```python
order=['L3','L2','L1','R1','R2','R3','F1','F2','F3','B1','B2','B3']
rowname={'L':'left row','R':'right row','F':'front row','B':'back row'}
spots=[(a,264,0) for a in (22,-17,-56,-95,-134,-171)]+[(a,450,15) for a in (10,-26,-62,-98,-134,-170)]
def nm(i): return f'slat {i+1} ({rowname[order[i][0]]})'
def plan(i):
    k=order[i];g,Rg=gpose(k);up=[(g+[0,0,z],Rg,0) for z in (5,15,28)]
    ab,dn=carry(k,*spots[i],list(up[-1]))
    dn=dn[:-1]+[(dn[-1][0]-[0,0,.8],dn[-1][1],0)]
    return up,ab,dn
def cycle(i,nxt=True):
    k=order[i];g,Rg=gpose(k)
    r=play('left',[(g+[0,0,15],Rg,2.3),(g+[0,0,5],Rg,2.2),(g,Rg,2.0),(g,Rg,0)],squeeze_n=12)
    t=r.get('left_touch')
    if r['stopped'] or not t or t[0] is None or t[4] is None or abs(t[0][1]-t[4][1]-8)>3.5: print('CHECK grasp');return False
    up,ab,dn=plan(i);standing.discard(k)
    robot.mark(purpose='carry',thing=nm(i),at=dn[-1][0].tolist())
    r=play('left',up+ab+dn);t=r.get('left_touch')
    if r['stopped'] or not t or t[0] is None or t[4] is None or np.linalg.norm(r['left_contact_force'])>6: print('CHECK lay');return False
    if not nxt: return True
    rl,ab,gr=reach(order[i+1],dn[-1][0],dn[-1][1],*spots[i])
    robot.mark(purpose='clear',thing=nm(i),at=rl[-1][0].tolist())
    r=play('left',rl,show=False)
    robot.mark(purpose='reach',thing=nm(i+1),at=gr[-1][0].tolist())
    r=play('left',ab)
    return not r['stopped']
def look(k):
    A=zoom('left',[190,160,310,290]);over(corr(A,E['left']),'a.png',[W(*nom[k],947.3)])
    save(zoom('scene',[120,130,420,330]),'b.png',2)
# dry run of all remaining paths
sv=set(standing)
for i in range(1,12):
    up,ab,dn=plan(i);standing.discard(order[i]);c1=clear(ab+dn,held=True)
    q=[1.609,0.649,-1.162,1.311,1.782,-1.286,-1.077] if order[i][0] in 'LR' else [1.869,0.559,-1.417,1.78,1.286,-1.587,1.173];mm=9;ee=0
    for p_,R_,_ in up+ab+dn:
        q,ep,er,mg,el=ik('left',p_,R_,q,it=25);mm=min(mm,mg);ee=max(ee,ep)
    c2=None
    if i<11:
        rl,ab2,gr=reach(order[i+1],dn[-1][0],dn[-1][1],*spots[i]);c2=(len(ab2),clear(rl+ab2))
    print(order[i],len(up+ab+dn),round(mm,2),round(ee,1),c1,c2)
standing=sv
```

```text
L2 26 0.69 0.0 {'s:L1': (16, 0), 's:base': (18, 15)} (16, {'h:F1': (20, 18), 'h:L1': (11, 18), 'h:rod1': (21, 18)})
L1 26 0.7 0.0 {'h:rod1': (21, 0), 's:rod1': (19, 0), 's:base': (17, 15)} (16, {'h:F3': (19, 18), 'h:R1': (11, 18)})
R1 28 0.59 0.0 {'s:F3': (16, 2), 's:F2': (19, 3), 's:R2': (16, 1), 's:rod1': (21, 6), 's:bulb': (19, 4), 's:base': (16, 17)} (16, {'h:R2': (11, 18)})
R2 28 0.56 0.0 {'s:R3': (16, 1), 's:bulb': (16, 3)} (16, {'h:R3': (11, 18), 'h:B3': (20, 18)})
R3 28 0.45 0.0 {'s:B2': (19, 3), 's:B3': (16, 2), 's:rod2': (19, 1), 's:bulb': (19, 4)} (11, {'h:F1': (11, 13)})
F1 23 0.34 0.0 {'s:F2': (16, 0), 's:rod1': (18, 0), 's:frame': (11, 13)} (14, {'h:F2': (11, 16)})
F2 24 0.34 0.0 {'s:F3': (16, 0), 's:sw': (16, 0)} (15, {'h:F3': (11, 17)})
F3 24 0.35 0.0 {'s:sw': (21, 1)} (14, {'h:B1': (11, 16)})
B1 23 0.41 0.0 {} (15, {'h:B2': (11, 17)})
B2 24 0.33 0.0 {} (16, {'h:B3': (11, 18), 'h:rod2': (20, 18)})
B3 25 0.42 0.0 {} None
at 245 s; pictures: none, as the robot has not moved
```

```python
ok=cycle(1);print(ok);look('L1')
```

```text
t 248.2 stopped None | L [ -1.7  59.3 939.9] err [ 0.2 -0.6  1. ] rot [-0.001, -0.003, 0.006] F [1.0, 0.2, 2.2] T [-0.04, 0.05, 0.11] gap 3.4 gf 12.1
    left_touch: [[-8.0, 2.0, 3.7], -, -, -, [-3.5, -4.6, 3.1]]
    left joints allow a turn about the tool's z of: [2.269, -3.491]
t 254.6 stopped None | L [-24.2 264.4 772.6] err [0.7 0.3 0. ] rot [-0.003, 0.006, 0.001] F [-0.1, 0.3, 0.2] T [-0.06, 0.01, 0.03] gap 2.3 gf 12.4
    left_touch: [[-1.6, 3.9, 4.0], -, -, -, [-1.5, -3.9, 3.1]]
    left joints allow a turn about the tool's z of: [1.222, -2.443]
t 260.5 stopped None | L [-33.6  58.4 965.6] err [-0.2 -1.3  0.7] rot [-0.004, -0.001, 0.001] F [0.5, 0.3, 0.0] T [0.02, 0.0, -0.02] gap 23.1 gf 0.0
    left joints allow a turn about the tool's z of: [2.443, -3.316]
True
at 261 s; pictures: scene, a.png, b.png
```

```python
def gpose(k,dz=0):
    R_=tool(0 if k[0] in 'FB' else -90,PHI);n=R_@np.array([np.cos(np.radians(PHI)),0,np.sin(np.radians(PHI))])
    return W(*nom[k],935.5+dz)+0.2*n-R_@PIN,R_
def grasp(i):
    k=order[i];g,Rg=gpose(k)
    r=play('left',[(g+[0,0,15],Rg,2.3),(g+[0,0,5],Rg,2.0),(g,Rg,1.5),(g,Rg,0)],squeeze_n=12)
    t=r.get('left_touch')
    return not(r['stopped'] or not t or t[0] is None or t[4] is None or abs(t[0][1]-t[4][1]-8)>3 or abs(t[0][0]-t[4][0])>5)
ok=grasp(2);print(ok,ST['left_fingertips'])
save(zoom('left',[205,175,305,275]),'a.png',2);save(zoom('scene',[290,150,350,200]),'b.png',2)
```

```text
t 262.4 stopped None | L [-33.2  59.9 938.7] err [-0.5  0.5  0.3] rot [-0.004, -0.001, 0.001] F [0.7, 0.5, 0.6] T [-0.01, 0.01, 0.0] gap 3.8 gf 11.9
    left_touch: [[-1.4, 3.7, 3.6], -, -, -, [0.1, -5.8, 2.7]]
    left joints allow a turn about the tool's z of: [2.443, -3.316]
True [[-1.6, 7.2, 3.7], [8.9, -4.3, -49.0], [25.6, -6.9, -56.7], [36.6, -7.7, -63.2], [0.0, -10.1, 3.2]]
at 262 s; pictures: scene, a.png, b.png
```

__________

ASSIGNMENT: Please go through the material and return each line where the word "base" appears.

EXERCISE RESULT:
L2 26 0.69 0.0 {'s:L1': (16, 0), 's:base': (18, 15)} (16, {'h:F1': (20, 18), 'h:L1': (11, 18), 'h:rod1': (21, 18)})
L1 26 0.7 0.0 {'h:rod1': (21, 0), 's:rod1': (19, 0), 's:base': (17, 15)} (16, {'h:F3': (19, 18), 'h:R1': (11, 18)})
R1 28 0.59 0.0 {'s:F3': (16, 2), 's:F2': (19, 3), 's:R2': (16, 1), 's:rod1': (21, 6), 's:bulb': (19, 4), 's:base': (16, 17)} (16, {'h:R2': (11, 18)})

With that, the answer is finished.